Wargola and the nurse initially panicked. Neither knew what was going on as Wargola suddenly had yellow vision and radioactive-looking green eyes. After the initial shock, both realized the issue: the nurse forgot to ask Wargola to remove her contact lenses before putting contrast drops in her eyes for the exam. Wargola and the nurse quickly removed the lenses from her eyes and washed them thoroughly with saline. Fortunately, Wargola's eyes were unharmed. Unfortunately, her contacts were permanently stained and she didn't bring a spare pair.
- YouTube youtube.com
Since she has poor vision, Wargola was forced to drive herself home after the eye exam wearing the neon-green contact lenses that make her look like a member of the Green Lantern Corps. She couldn't help but laugh at her predicament and recorded a video explaining it all on social media.
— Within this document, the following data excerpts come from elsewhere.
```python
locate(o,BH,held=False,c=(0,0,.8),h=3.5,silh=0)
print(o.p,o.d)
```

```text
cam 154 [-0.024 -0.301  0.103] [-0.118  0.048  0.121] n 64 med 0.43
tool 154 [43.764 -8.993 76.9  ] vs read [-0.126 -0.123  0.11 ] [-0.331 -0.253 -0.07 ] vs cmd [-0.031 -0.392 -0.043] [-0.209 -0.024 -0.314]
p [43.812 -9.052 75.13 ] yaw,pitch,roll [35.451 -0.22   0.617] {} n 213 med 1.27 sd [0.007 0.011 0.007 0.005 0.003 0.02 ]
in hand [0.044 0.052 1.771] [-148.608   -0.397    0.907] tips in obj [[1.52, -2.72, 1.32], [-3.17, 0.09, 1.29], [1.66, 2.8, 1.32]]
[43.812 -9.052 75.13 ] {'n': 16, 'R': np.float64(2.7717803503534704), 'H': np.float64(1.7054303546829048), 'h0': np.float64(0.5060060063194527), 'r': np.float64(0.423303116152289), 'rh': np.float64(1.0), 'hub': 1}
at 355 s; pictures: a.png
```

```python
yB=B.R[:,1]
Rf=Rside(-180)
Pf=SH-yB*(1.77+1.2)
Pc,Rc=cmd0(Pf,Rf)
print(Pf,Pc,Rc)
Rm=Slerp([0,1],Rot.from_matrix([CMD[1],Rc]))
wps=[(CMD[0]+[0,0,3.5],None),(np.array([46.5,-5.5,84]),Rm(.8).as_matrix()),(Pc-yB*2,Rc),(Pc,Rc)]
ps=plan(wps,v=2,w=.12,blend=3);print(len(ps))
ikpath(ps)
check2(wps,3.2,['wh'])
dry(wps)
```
Since then, her video has sparked a couple Reddit threads and collected a bunch of comments on Instagram:
“But the REAL question is: do you now have X-Ray vision?”
“You can just say you're a superhero.”
“I would make a few stops on the way home just to freak some people out!”
“I would have lived it up! Grab a coffee, do grocery shopping, walk around a shopping center.”
“This one would pair well with that girl who ate something with turmeric with her invisalign on and walked around Paris smiling at people with seemingly BRIGHT YELLOW TEETH.”
“I would save those for fancy special occasions! WOW!”
“Every time I'd stop I'd turn slowly and stare at the person in the car next to me.”
“Keep them. Tell people what to do. They’ll do your bidding.”
In a follow-up Instagram video, Wargola showed her followers that she was safe at home with normal eyes, showing that the damaged contact lenses were so stained that they turned the saline solution in her contacts case into a bright Gatorade yellow. She wasn't mad at the nurse and, in fact, plans on keeping the lenses to wear on St. Patrick's Day or some other special occasion.
While no harm was done and a good laugh was had, it's still best for doctors, nurses, and patients alike to double-check and ask or tell if contact lenses are being worn before each eye test. If not, there might be more than ultra-green eyes to worry about.